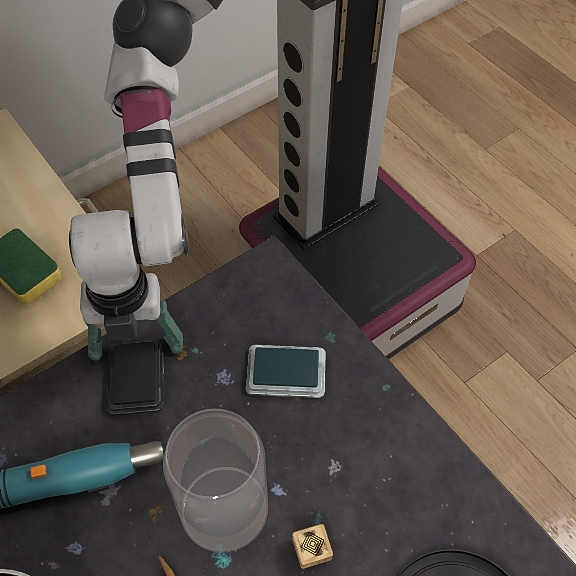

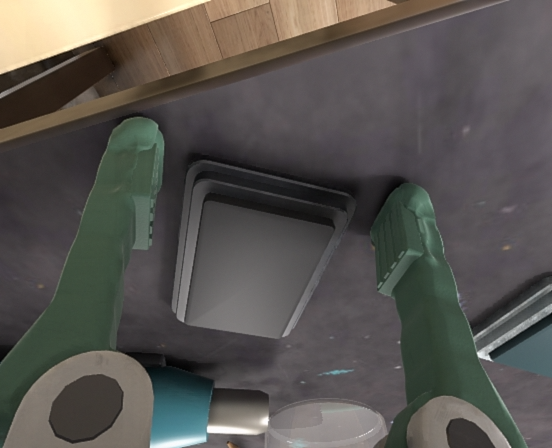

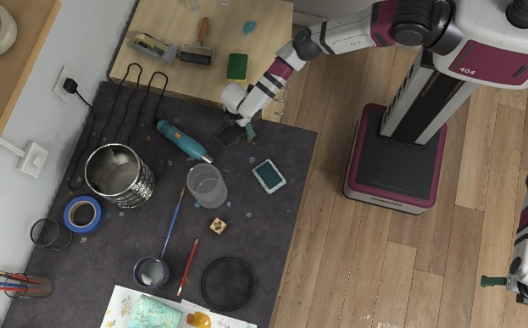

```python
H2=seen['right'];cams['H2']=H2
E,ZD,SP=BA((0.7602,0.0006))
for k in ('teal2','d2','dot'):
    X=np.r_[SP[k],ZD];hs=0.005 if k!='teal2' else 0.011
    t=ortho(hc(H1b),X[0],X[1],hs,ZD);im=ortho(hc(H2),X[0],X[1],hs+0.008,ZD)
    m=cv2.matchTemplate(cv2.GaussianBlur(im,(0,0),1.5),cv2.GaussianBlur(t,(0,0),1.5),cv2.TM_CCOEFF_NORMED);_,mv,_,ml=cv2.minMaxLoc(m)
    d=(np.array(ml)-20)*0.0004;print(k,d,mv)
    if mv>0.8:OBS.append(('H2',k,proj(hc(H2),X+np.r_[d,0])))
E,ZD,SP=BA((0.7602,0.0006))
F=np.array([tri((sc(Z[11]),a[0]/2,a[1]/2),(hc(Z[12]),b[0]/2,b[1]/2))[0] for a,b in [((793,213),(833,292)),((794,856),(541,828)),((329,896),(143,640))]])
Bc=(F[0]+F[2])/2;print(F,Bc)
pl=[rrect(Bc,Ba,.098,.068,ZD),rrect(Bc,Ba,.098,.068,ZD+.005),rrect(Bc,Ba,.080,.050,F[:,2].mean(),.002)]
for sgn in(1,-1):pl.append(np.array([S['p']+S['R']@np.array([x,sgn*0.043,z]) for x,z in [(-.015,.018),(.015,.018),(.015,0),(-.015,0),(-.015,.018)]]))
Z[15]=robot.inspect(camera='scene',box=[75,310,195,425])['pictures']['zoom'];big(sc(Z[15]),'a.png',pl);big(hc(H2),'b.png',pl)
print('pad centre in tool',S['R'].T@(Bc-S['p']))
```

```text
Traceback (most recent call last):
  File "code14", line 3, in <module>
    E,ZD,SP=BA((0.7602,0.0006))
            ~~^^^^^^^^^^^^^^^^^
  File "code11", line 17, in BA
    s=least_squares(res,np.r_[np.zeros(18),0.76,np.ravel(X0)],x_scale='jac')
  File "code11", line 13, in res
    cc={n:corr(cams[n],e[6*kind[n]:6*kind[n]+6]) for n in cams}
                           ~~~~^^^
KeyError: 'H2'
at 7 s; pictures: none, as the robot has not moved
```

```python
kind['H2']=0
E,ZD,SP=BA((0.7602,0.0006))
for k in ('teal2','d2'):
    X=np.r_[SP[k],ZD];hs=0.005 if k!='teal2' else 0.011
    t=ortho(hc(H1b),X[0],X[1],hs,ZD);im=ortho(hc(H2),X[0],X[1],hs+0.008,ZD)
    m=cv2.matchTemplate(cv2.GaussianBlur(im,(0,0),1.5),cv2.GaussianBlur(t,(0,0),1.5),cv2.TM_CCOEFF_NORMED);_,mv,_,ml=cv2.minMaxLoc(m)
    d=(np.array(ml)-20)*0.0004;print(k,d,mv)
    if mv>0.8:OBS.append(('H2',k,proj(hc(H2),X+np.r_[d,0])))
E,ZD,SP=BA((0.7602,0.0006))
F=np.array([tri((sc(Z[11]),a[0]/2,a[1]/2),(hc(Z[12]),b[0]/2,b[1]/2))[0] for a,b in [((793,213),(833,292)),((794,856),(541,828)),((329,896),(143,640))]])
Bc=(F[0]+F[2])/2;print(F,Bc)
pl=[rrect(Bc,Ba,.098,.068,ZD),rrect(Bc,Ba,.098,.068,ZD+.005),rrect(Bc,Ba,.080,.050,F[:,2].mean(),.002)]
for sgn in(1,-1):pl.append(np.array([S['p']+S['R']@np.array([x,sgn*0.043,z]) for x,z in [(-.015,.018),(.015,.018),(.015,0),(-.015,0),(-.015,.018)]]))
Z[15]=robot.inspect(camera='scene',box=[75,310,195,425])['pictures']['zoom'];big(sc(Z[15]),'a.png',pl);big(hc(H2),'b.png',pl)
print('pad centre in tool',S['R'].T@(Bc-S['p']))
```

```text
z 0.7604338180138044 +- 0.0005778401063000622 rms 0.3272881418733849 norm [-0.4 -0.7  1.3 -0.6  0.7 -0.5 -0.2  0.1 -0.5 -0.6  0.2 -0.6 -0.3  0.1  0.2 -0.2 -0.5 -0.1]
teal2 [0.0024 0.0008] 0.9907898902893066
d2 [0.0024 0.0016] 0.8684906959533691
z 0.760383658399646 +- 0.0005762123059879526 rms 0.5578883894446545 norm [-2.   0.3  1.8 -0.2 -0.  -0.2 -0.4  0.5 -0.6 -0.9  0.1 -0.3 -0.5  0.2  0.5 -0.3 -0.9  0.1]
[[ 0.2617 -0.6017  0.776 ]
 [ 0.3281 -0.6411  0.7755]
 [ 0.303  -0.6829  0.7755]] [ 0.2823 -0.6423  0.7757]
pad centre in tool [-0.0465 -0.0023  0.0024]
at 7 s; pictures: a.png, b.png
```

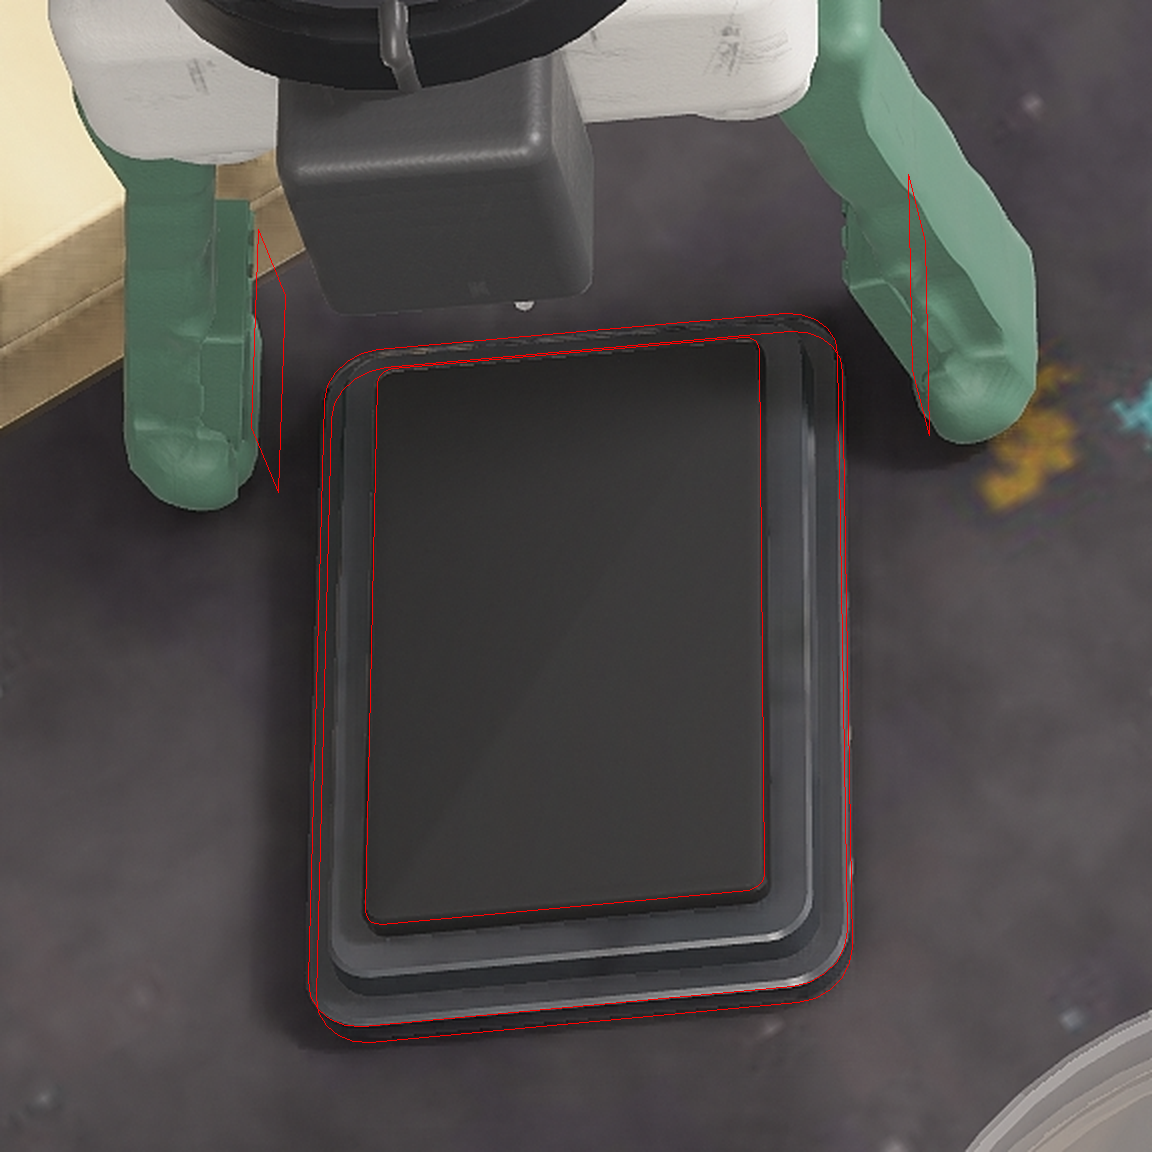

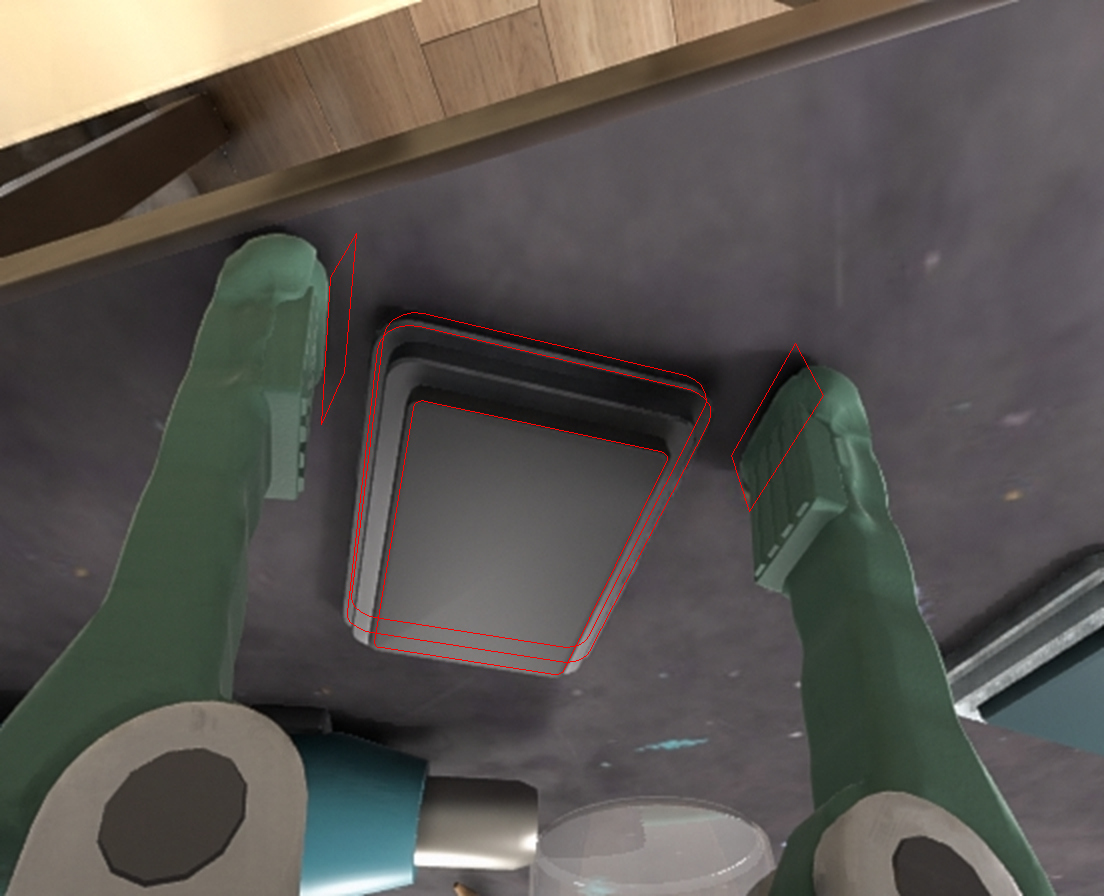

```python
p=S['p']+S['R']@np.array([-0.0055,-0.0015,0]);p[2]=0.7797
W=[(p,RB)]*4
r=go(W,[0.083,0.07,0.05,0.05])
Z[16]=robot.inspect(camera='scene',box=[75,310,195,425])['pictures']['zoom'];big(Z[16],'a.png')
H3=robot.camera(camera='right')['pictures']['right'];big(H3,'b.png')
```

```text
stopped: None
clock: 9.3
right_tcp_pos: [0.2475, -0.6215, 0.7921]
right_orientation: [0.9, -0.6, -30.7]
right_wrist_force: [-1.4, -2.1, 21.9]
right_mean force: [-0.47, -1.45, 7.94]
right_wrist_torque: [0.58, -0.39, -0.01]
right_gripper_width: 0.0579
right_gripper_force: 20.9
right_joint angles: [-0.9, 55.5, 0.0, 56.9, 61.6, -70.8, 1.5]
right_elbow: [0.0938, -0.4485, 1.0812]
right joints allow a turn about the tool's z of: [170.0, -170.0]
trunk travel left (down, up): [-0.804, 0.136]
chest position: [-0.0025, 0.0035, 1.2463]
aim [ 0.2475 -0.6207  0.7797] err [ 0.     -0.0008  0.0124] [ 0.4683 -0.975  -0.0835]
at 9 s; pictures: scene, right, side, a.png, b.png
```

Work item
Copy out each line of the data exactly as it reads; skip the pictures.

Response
```python
H2=seen['right'];cams['H2']=H2
E,ZD,SP=BA((0.7602,0.0006))
for k in ('teal2','d2','dot'):
    X=np.r_[SP[k],ZD];hs=0.005 if k!='teal2' else 0.011
    t=ortho(hc(H1b),X[0],X[1],hs,ZD);im=ortho(hc(H2),X[0],X[1],hs+0.008,ZD)
    m=cv2.matchTemplate(cv2.GaussianBlur(im,(0,0),1.5),cv2.GaussianBlur(t,(0,0),1.5),cv2.TM_CCOEFF_NORMED);_,mv,_,ml=cv2.minMaxLoc(m)
    d=(np.array(ml)-20)*0.0004;print(k,d,mv)
    if mv>0.8:OBS.append(('H2',k,proj(hc(H2),X+np.r_[d,0])))
E,ZD,SP=BA((0.7602,0.0006))
F=np.array([tri((sc(Z[11]),a[0]/2,a[1]/2),(hc(Z[12]),b[0]/2,b[1]/2))[0] for a,b in [((793,213),(833,292)),((794,856),(541,828)),((329,896),(143,640))]])
Bc=(F[0]+F[2])/2;print(F,Bc)
pl=[rrect(Bc,Ba,.098,.068,ZD),rrect(Bc,Ba,.098,.068,ZD+.005),rrect(Bc,Ba,.080,.050,F[:,2].mean(),.002)]
for sgn in(1,-1):pl.append(np.array([S['p']+S['R']@np.array([x,sgn*0.043,z]) for x,z in [(-.015,.018),(.015,.018),(.015,0),(-.015,0),(-.015,.018)]]))
Z[15]=robot.inspect(camera='scene',box=[75,310,195,425])['pictures']['zoom'];big(sc(Z[15]),'a.png',pl);big(hc(H2),'b.png',pl)
print('pad centre in tool',S['R'].T@(Bc-S['p']))
```

```text
Traceback (most recent call last):
  File "code14", line 3, in <module>
    E,ZD,SP=BA((0.7602,0.0006))
            ~~^^^^^^^^^^^^^^^^^
  File "code11", line 17, in BA
    s=least_squares(res,np.r_[np.zeros(18),0.76,np.ravel(X0)],x_scale='jac')
  File "code11", line 13, in res
    cc={n:corr(cams[n],e[6*kind[n]:6*kind[n]+6]) for n in cams}
                           ~~~~^^^
KeyError: 'H2'
at 7 s; pictures: none, as the robot has not moved
```

```python
kind['H2']=0
E,ZD,SP=BA((0.7602,0.0006))
for k in ('teal2','d2'):
    X=np.r_[SP[k],ZD];hs=0.005 if k!='teal2' else 0.011
    t=ortho(hc(H1b),X[0],X[1],hs,ZD);im=ortho(hc(H2),X[0],X[1],hs+0.008,ZD)
    m=cv2.matchTemplate(cv2.GaussianBlur(im,(0,0),1.5),cv2.GaussianBlur(t,(0,0),1.5),cv2.TM_CCOEFF_NORMED);_,mv,_,ml=cv2.minMaxLoc(m)
    d=(np.array(ml)-20)*0.0004;print(k,d,mv)
    if mv>0.8:OBS.append(('H2',k,proj(hc(H2),X+np.r_[d,0])))
E,ZD,SP=BA((0.7602,0.0006))
F=np.array([tri((sc(Z[11]),a[0]/2,a[1]/2),(hc(Z[12]),b[0]/2,b[1]/2))[0] for a,b in [((793,213),(833,292)),((794,856),(541,828)),((329,896),(143,640))]])
Bc=(F[0]+F[2])/2;print(F,Bc)
pl=[rrect(Bc,Ba,.098,.068,ZD),rrect(Bc,Ba,.098,.068,ZD+.005),rrect(Bc,Ba,.080,.050,F[:,2].mean(),.002)]
for sgn in(1,-1):pl.append(np.array([S['p']+S['R']@np.array([x,sgn*0.043,z]) for x,z in [(-.015,.018),(.015,.018),(.015,0),(-.015,0),(-.015,.018)]]))
Z[15]=robot.inspect(camera='scene',box=[75,310,195,425])['pictures']['zoom'];big(sc(Z[15]),'a.png',pl);big(hc(H2),'b.png',pl)
print('pad centre in tool',S['R'].T@(Bc-S['p']))
```

```text
z 0.7604338180138044 +- 0.0005778401063000622 rms 0.3272881418733849 norm [-0.4 -0.7  1.3 -0.6  0.7 -0.5 -0.2  0.1 -0.5 -0.6  0.2 -0.6 -0.3  0.1  0.2 -0.2 -0.5 -0.1]
teal2 [0.0024 0.0008] 0.9907898902893066
d2 [0.0024 0.0016] 0.8684906959533691
z 0.760383658399646 +- 0.0005762123059879526 rms 0.5578883894446545 norm [-2.   0.3  1.8 -0.2 -0.  -0.2 -0.4  0.5 -0.6 -0.9  0.1 -0.3 -0.5  0.2  0.5 -0.3 -0.9  0.1]
[[ 0.2617 -0.6017  0.776 ]
 [ 0.3281 -0.6411  0.7755]
 [ 0.303  -0.6829  0.7755]] [ 0.2823 -0.6423  0.7757]
pad centre in tool [-0.0465 -0.0023  0.0024]
at 7 s; pictures: a.png, b.png
```



```python
p=S['p']+S['R']@np.array([-0.0055,-0.0015,0]);p[2]=0.7797
W=[(p,RB)]*4
r=go(W,[0.083,0.07,0.05,0.05])
Z[16]=robot.inspect(camera='scene',box=[75,310,195,425])['pictures']['zoom'];big(Z[16],'a.png')
H3=robot.camera(camera='right')['pictures']['right'];big(H3,'b.png')
```

```text
stopped: None
clock: 9.3
right_tcp_pos: [0.2475, -0.6215, 0.7921]
right_orientation: [0.9, -0.6, -30.7]
right_wrist_force: [-1.4, -2.1, 21.9]
right_mean force: [-0.47, -1.45, 7.94]
right_wrist_torque: [0.58, -0.39, -0.01]
right_gripper_width: 0.0579
right_gripper_force: 20.9
right_joint angles: [-0.9, 55.5, 0.0, 56.9, 61.6, -70.8, 1.5]
right_elbow: [0.0938, -0.4485, 1.0812]
right joints allow a turn about the tool's z of: [170.0, -170.0]
trunk travel left (down, up): [-0.804, 0.136]
chest position: [-0.0025, 0.0035, 1.2463]
aim [ 0.2475 -0.6207  0.7797] err [ 0.     -0.0008  0.0124] [ 0.4683 -0.975  -0.0835]
at 9 s; pictures: scene, right, side, a.png, b.png
```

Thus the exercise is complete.